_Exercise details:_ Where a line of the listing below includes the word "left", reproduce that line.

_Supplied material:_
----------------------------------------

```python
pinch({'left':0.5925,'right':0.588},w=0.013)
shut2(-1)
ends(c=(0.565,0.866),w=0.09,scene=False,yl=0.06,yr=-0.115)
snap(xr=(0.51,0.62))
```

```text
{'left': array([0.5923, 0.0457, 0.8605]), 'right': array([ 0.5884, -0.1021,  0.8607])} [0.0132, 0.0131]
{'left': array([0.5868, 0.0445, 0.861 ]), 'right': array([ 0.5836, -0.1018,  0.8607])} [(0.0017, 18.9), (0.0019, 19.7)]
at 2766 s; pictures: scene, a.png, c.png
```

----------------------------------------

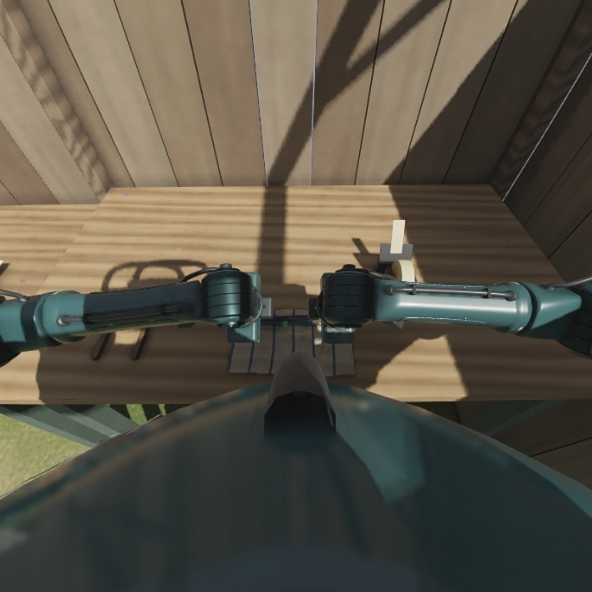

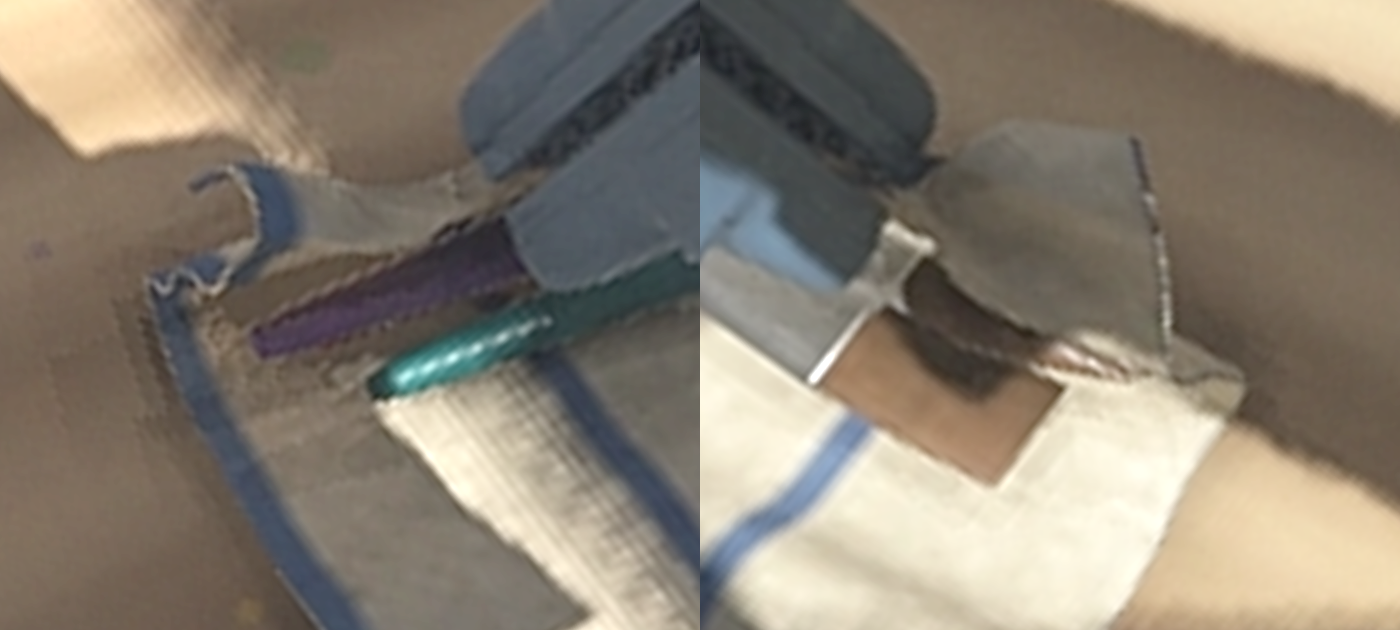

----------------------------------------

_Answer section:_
pinch({'left':0.5925,'right':0.588},w=0.013)
{'left': array([0.5923, 0.0457, 0.8605]), 'right': array([ 0.5884, -0.1021,  0.8607])} [0.0132, 0.0131]
{'left': array([0.5868, 0.0445, 0.861 ]), 'right': array([ 0.5836, -0.1018,  0.8607])} [(0.0017, 18.9), (0.0019, 19.7)]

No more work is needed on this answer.